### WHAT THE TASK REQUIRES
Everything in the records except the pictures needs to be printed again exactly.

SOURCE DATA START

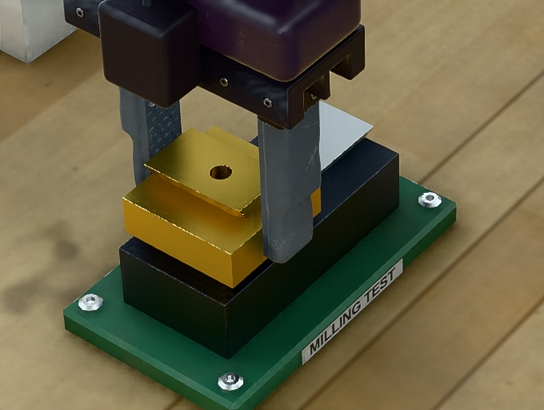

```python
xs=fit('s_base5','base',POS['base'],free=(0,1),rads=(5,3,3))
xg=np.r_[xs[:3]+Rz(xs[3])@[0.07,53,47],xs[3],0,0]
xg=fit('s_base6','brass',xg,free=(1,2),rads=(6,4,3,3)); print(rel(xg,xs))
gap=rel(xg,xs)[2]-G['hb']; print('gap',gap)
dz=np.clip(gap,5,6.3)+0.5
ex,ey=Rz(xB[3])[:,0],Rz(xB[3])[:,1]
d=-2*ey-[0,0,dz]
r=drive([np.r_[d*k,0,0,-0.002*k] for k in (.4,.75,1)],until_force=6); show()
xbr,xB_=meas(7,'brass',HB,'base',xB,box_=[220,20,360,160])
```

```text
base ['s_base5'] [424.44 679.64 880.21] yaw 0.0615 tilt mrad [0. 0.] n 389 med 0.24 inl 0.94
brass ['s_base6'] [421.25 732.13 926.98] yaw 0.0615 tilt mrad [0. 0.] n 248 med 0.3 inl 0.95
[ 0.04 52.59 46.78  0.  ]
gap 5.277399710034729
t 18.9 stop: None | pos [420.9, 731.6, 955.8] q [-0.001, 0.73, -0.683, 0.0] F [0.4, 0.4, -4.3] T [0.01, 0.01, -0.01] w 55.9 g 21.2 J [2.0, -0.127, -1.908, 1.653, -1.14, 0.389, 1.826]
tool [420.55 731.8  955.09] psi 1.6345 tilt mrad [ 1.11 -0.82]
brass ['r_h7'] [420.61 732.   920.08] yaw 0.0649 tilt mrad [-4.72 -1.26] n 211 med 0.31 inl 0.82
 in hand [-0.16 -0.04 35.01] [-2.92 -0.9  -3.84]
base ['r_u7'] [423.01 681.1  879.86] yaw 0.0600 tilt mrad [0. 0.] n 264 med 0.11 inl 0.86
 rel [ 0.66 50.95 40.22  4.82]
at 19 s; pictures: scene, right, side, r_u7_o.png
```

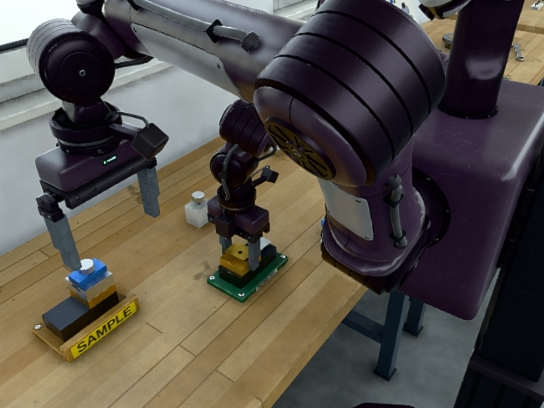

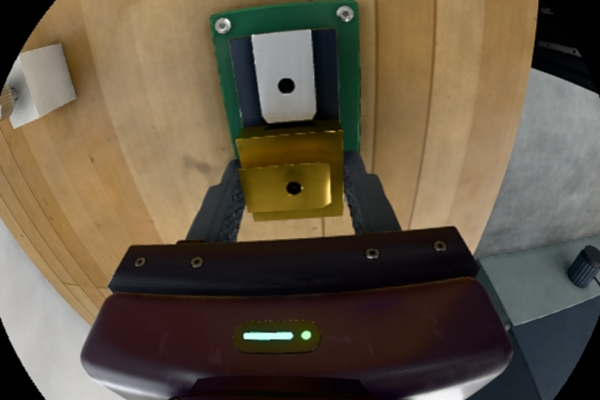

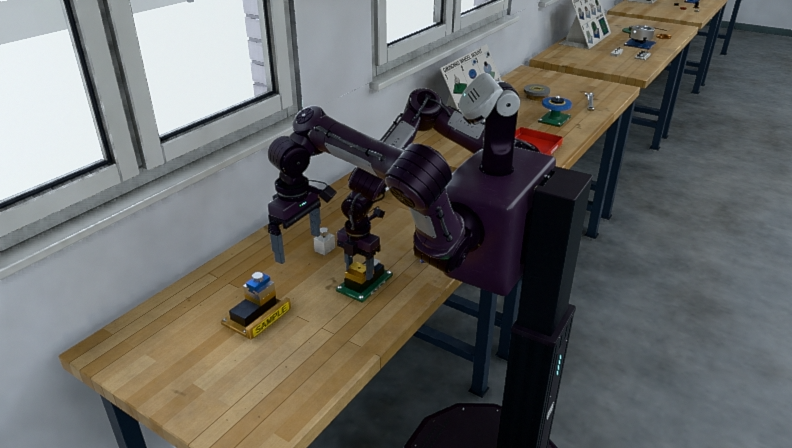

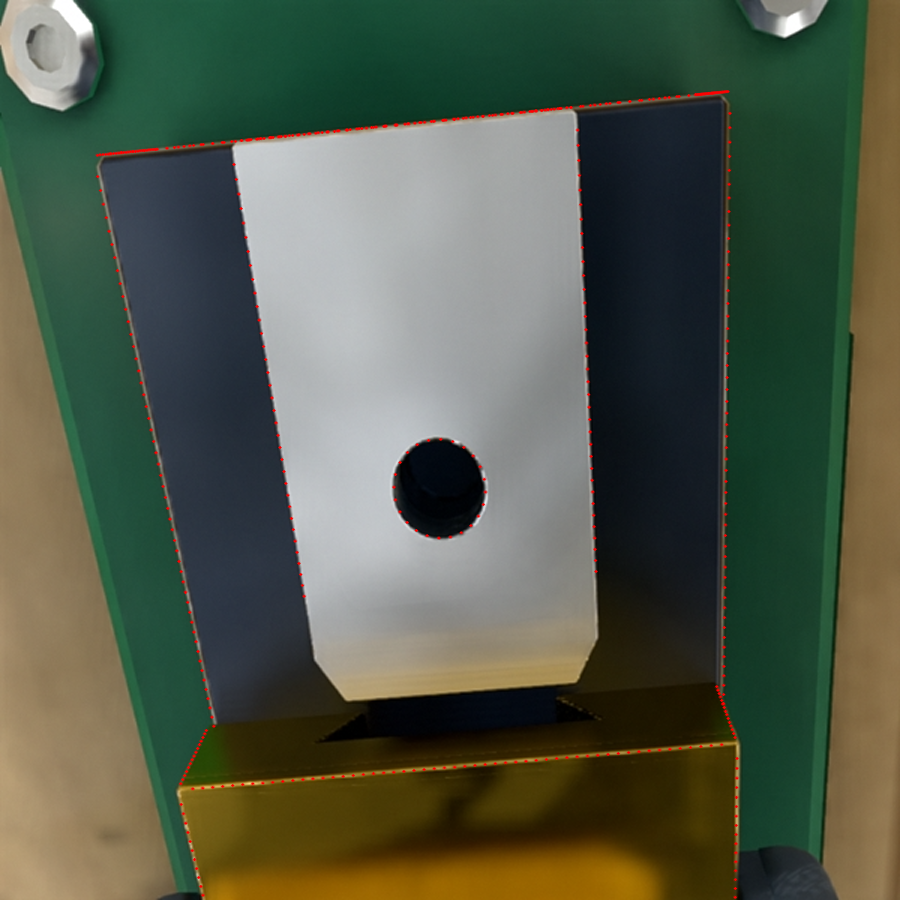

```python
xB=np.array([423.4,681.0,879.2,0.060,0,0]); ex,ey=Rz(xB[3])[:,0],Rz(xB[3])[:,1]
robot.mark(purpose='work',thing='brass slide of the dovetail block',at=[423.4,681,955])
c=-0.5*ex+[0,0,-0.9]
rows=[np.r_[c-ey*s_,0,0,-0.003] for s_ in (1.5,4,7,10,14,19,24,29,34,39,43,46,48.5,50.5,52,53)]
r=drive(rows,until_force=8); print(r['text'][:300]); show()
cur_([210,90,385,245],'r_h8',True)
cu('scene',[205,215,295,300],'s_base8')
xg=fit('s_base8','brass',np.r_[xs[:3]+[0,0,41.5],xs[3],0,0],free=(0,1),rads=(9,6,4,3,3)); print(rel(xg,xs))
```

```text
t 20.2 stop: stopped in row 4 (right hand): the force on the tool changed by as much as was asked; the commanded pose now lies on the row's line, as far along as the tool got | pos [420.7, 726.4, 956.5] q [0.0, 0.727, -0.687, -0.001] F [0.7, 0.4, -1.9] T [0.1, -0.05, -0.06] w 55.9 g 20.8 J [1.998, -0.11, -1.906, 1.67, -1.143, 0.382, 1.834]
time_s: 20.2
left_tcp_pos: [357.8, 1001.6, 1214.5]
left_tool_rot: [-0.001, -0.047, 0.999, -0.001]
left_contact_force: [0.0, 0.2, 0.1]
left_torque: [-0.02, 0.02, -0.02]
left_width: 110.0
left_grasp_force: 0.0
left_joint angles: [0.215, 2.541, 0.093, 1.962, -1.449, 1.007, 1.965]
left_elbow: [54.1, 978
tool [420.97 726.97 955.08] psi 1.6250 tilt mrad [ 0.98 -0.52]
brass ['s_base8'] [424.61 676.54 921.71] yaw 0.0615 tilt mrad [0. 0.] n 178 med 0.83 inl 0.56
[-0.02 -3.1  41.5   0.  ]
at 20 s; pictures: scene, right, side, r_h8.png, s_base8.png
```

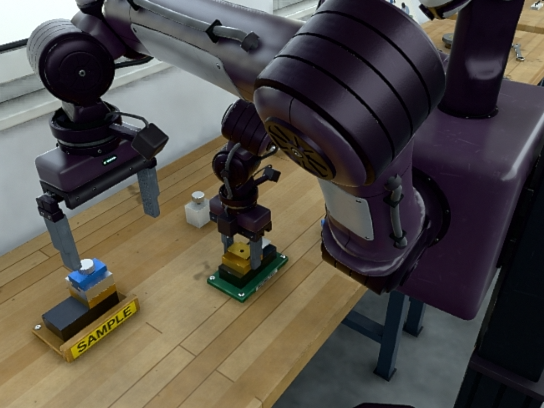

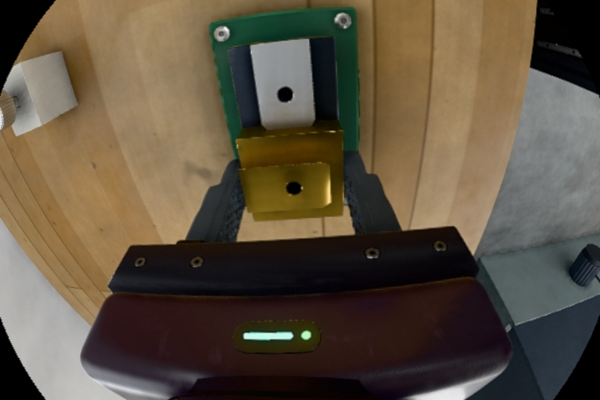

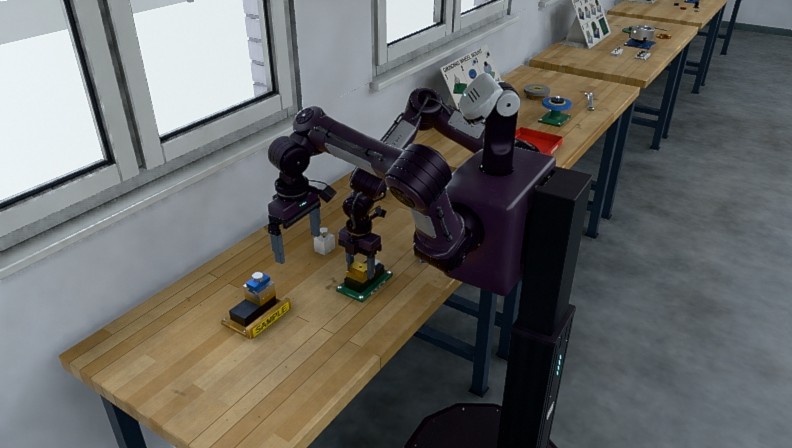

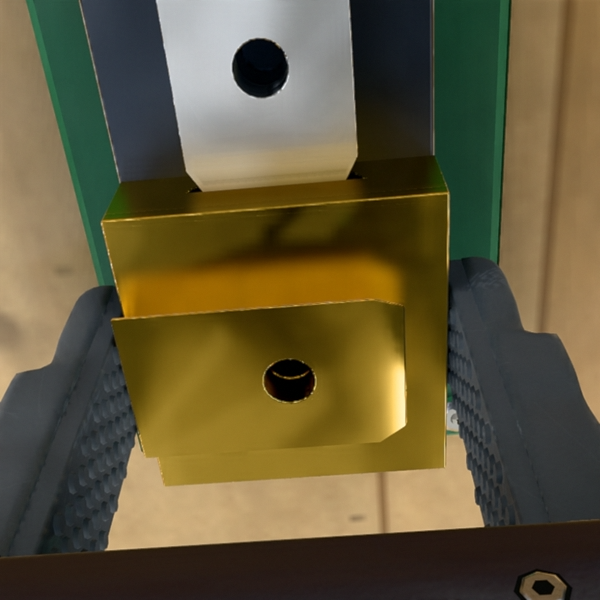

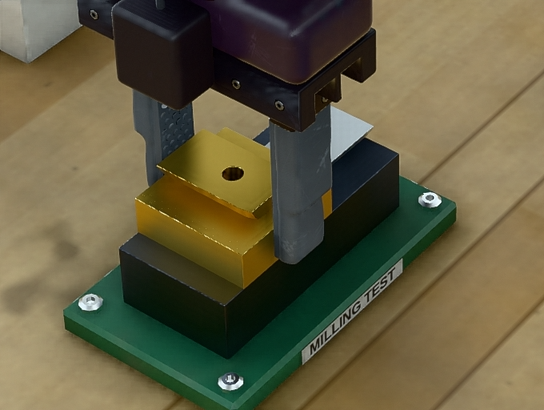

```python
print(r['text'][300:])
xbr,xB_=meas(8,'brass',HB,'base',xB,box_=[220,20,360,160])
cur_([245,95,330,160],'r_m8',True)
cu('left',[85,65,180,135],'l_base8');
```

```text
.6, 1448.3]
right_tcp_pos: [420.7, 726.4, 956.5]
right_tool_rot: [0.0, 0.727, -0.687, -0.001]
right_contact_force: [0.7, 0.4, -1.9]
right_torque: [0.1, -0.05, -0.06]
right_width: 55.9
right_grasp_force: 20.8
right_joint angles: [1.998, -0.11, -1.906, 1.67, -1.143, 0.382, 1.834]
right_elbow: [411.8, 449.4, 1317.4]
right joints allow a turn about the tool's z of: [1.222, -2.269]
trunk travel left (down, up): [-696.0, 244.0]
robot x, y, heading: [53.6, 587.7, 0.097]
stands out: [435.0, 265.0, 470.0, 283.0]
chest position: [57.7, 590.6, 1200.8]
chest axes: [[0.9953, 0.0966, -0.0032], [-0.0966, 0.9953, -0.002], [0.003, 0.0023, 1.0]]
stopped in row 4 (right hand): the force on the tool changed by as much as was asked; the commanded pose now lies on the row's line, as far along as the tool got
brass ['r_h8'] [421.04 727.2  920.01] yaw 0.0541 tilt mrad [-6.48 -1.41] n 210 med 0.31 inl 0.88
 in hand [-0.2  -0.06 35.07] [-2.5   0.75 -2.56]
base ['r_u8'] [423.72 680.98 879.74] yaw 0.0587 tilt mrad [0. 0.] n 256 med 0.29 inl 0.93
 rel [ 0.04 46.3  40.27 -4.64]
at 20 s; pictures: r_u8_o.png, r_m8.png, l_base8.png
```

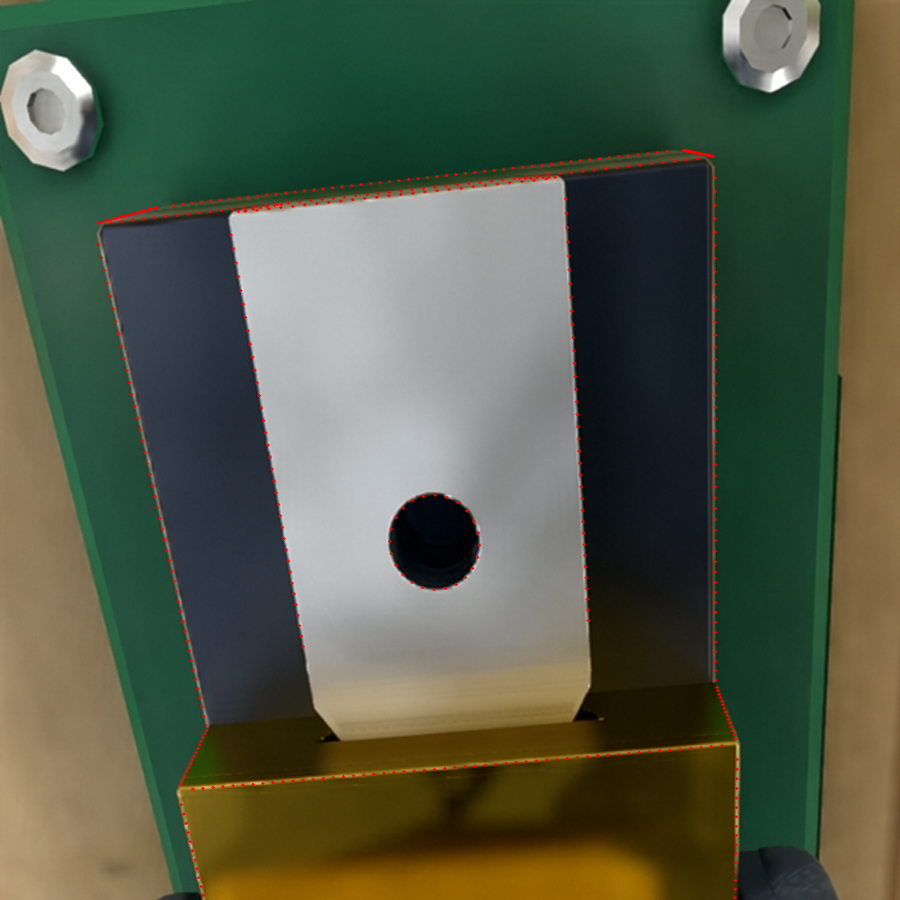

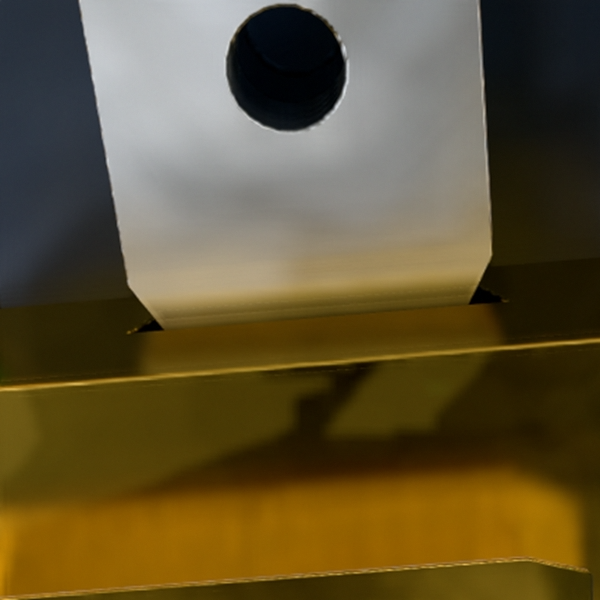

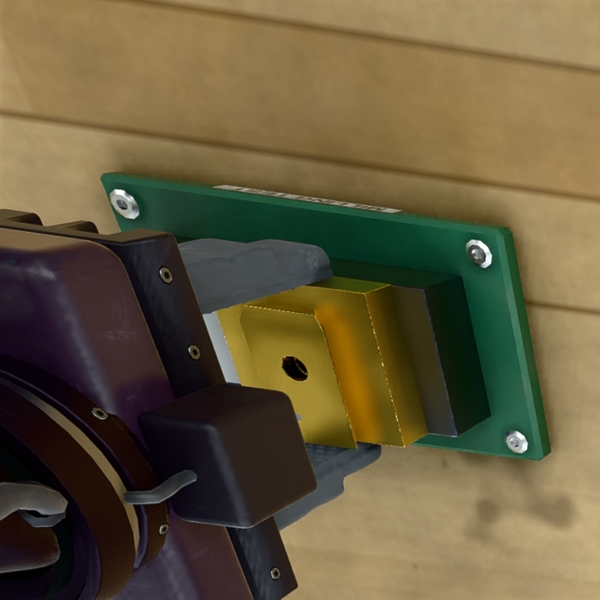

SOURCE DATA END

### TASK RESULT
```python
xs=fit('s_base5','base',POS['base'],free=(0,1),rads=(5,3,3))
xg=np.r_[xs[:3]+Rz(xs[3])@[0.07,53,47],xs[3],0,0]
xg=fit('s_base6','brass',xg,free=(1,2),rads=(6,4,3,3)); print(rel(xg,xs))
gap=rel(xg,xs)[2]-G['hb']; print('gap',gap)
dz=np.clip(gap,5,6.3)+0.5
ex,ey=Rz(xB[3])[:,0],Rz(xB[3])[:,1]
d=-2*ey-[0,0,dz]
r=drive([np.r_[d*k,0,0,-0.002*k] for k in (.4,.75,1)],until_force=6); show()
xbr,xB_=meas(7,'brass',HB,'base',xB,box_=[220,20,360,160])
```

```text
base ['s_base5'] [424.44 679.64 880.21] yaw 0.0615 tilt mrad [0. 0.] n 389 med 0.24 inl 0.94
brass ['s_base6'] [421.25 732.13 926.98] yaw 0.0615 tilt mrad [0. 0.] n 248 med 0.3 inl 0.95
[ 0.04 52.59 46.78  0.  ]
gap 5.277399710034729
t 18.9 stop: None | pos [420.9, 731.6, 955.8] q [-0.001, 0.73, -0.683, 0.0] F [0.4, 0.4, -4.3] T [0.01, 0.01, -0.01] w 55.9 g 21.2 J [2.0, -0.127, -1.908, 1.653, -1.14, 0.389, 1.826]
tool [420.55 731.8  955.09] psi 1.6345 tilt mrad [ 1.11 -0.82]
brass ['r_h7'] [420.61 732.   920.08] yaw 0.0649 tilt mrad [-4.72 -1.26] n 211 med 0.31 inl 0.82
 in hand [-0.16 -0.04 35.01] [-2.92 -0.9  -3.84]
base ['r_u7'] [423.01 681.1  879.86] yaw 0.0600 tilt mrad [0. 0.] n 264 med 0.11 inl 0.86
 rel [ 0.66 50.95 40.22  4.82]
at 19 s; pictures: scene, right, side, r_u7_o.png
```





```python
xB=np.array([423.4,681.0,879.2,0.060,0,0]); ex,ey=Rz(xB[3])[:,0],Rz(xB[3])[:,1]
robot.mark(purpose='work',thing='brass slide of the dovetail block',at=[423.4,681,955])
c=-0.5*ex+[0,0,-0.9]
rows=[np.r_[c-ey*s_,0,0,-0.003] for s_ in (1.5,4,7,10,14,19,24,29,34,39,43,46,48.5,50.5,52,53)]
r=drive(rows,until_force=8); print(r['text'][:300]); show()
cur_([210,90,385,245],'r_h8',True)
cu('scene',[205,215,295,300],'s_base8')
xg=fit('s_base8','brass',np.r_[xs[:3]+[0,0,41.5],xs[3],0,0],free=(0,1),rads=(9,6,4,3,3)); print(rel(xg,xs))
```

```text
t 20.2 stop: stopped in row 4 (right hand): the force on the tool changed by as much as was asked; the commanded pose now lies on the row's line, as far along as the tool got | pos [420.7, 726.4, 956.5] q [0.0, 0.727, -0.687, -0.001] F [0.7, 0.4, -1.9] T [0.1, -0.05, -0.06] w 55.9 g 20.8 J [1.998, -0.11, -1.906, 1.67, -1.143, 0.382, 1.834]
time_s: 20.2
left_tcp_pos: [357.8, 1001.6, 1214.5]
left_tool_rot: [-0.001, -0.047, 0.999, -0.001]
left_contact_force: [0.0, 0.2, 0.1]
left_torque: [-0.02, 0.02, -0.02]
left_width: 110.0
left_grasp_force: 0.0
left_joint angles: [0.215, 2.541, 0.093, 1.962, -1.449, 1.007, 1.965]
left_elbow: [54.1, 978
tool [420.97 726.97 955.08] psi 1.6250 tilt mrad [ 0.98 -0.52]
brass ['s_base8'] [424.61 676.54 921.71] yaw 0.0615 tilt mrad [0. 0.] n 178 med 0.83 inl 0.56
[-0.02 -3.1  41.5   0.  ]
at 20 s; pictures: scene, right, side, r_h8.png, s_base8.png
```






```python
print(r['text'][300:])
xbr,xB_=meas(8,'brass',HB,'base',xB,box_=[220,20,360,160])
cur_([245,95,330,160],'r_m8',True)
cu('left',[85,65,180,135],'l_base8');
```

```text
.6, 1448.3]
right_tcp_pos: [420.7, 726.4, 956.5]
right_tool_rot: [0.0, 0.727, -0.687, -0.001]
right_contact_force: [0.7, 0.4, -1.9]
right_torque: [0.1, -0.05, -0.06]
right_width: 55.9
right_grasp_force: 20.8
right_joint angles: [1.998, -0.11, -1.906, 1.67, -1.143, 0.382, 1.834]
right_elbow: [411.8, 449.4, 1317.4]
right joints allow a turn about the tool's z of: [1.222, -2.269]
trunk travel left (down, up): [-696.0, 244.0]
robot x, y, heading: [53.6, 587.7, 0.097]
stands out: [435.0, 265.0, 470.0, 283.0]
chest position: [57.7, 590.6, 1200.8]
chest axes: [[0.9953, 0.0966, -0.0032], [-0.0966, 0.9953, -0.002], [0.003, 0.0023, 1.0]]
stopped in row 4 (right hand): the force on the tool changed by as much as was asked; the commanded pose now lies on the row's line, as far along as the tool got
brass ['r_h8'] [421.04 727.2  920.01] yaw 0.0541 tilt mrad [-6.48 -1.41] n 210 med 0.31 inl 0.88
 in hand [-0.2  -0.06 35.07] [-2.5   0.75 -2.56]
base ['r_u8'] [423.72 680.98 879.74] yaw 0.0587 tilt mrad [0. 0.] n 256 med 0.29 inl 0.93
 rel [ 0.04 46.3  40.27 -4.64]
at 20 s; pictures: r_u8_o.png, r_m8.png, l_base8.png
```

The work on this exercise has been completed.